You look it up in a few components and they're largely additive. Growth for VITAS can be based upon three things: the price increase for the federal government, which we actually have that, the national rate is up about 2% and our rate is going to be roughly equivalent; then there's the turnaround and you're going to look at your growth in admissions, which we really think are going to be up 2% to 4% -- so let's call it 3%. Now this is just a sustainable rate over multiple years. So again 2% price increase -- 2% to 4%, let's call that 3%; and then the third area that impacts our broad growth is length of stay.
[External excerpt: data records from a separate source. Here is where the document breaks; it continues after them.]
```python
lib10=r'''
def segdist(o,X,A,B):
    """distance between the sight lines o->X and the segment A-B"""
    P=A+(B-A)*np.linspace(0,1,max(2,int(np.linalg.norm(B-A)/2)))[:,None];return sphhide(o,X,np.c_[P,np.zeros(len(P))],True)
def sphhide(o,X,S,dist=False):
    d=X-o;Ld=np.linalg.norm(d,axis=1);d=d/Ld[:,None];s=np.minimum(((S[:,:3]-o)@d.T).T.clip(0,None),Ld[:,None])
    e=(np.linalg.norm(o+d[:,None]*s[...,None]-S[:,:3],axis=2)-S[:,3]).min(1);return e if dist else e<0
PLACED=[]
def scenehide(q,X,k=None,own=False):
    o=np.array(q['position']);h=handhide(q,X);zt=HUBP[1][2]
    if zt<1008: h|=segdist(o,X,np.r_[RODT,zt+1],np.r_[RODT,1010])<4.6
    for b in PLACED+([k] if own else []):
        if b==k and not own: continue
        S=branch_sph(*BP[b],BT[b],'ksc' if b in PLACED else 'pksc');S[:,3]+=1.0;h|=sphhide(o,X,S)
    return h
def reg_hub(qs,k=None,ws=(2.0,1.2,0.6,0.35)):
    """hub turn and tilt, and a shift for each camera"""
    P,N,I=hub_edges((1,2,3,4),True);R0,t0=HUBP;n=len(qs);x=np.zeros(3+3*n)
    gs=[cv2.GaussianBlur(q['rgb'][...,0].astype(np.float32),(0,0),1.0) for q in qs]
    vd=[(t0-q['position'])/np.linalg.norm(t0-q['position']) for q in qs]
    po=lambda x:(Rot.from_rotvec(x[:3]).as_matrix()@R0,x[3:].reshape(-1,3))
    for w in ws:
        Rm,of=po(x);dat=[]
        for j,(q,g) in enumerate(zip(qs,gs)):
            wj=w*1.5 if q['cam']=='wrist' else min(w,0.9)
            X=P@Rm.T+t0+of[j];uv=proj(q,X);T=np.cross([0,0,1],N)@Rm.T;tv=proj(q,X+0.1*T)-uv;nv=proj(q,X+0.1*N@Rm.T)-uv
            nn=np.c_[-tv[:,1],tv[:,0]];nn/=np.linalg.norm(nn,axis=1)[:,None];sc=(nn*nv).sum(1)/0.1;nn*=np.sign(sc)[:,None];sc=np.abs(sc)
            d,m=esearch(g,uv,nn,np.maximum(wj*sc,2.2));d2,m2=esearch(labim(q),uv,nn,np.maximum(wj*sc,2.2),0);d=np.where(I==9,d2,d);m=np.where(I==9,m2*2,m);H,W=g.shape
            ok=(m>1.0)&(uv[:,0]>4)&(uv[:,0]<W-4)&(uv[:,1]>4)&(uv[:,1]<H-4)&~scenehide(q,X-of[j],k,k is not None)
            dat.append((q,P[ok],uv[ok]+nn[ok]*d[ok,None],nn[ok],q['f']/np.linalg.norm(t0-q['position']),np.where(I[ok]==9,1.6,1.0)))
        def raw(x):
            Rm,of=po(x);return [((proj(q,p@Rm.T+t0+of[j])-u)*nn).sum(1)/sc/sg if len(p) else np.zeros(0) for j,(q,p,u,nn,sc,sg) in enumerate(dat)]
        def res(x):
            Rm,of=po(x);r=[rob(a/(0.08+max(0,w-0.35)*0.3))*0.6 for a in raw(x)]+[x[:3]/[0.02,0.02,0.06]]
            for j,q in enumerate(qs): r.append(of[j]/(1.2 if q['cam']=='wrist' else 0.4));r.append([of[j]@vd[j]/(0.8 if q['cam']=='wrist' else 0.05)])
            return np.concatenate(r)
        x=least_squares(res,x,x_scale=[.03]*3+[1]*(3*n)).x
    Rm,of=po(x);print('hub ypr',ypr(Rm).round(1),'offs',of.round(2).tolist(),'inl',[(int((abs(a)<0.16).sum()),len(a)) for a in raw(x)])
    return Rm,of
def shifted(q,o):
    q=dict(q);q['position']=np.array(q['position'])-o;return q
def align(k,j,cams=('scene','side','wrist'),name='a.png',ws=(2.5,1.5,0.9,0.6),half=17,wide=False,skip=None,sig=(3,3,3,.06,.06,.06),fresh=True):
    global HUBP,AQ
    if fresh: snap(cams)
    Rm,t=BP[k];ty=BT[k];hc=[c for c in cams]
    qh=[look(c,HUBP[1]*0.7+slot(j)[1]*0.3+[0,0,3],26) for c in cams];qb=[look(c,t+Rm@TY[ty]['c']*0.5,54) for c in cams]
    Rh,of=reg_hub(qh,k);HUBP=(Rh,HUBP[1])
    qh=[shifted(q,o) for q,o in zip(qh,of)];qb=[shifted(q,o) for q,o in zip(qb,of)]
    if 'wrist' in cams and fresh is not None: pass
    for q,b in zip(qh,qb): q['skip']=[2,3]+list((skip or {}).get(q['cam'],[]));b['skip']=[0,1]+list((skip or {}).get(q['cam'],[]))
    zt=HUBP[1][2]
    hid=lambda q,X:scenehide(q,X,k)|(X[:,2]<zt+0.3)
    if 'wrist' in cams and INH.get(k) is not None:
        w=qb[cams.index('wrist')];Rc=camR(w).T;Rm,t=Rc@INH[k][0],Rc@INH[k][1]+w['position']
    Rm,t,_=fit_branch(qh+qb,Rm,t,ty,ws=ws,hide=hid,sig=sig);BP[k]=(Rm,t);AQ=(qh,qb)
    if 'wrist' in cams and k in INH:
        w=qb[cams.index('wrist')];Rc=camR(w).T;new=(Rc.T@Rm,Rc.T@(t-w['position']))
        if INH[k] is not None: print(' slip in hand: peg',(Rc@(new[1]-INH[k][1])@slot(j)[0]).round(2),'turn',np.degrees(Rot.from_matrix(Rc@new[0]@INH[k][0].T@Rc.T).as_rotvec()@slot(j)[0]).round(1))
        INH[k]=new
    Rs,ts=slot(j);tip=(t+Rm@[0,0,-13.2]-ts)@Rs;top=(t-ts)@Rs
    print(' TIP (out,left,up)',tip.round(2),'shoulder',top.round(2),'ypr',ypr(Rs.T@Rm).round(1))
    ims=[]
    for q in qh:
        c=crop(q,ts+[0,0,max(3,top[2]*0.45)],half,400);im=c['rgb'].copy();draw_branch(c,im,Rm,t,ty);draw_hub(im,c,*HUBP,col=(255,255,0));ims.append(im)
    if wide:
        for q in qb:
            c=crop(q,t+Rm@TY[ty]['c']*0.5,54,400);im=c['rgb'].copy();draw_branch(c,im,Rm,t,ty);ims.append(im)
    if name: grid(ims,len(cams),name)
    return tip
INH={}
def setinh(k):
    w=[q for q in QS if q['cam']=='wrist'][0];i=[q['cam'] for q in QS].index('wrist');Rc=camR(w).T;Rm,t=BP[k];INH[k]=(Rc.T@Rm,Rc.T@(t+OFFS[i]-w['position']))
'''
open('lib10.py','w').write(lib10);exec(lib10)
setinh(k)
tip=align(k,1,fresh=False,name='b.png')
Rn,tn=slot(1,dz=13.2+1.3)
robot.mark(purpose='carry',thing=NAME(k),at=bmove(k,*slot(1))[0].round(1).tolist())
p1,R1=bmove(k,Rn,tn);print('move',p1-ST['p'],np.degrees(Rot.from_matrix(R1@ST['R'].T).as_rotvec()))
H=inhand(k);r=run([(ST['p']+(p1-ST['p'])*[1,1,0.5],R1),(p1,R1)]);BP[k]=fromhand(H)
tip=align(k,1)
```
When you get an admission, admission is very typically staying a couple of days longer on average on the base of let's call it 80-ish days. You had to post three and you're really talking about mid to upper single-digit growth in revenue is sustainable. The issue we actually don't have is -- that's the revenue growth. Let's call it somewhere between -- to be conservative, 68%. But the other issue we're also wrestling with is if price increases get from the federal government, by design is lagging the inflation and the care model, and we have to make up for it in terms of we have a modest amount of infrastructure cost -- about $80 million to $85 million a year, HRIT, accounting, those type of things -- we can actually hold those in check and there's other bedside cost that are fixed or step-variable. Long story short is mid-to-upper single digits in revenue growth. We anticipate long-term of slight degradation in the gross profit margin and we're going to try to offset that with efficiency in bedside care to try to maintain margins, but long-term, you have to anticipate a slight erosion of margins, but we anticipate the patient where caring for is growing at a faster rate. So that increases the overall bucket of profitability.

William Sutherland

Analyst

I got it. That's good. Thanks very much.

Kevin McNamara

Analyst

Okay. I think that completes the questions in the queue. I want to thank everyone for your attention and we look forward to a little more than three months from now reporting on the year-end results and that time we give guidance for the following year. Thanks very much.

Operator

Operator

Ladies and gentlemen, than you for your participation in today's conference. This concludes the program. You may now disconnect. Everyone, have a great day.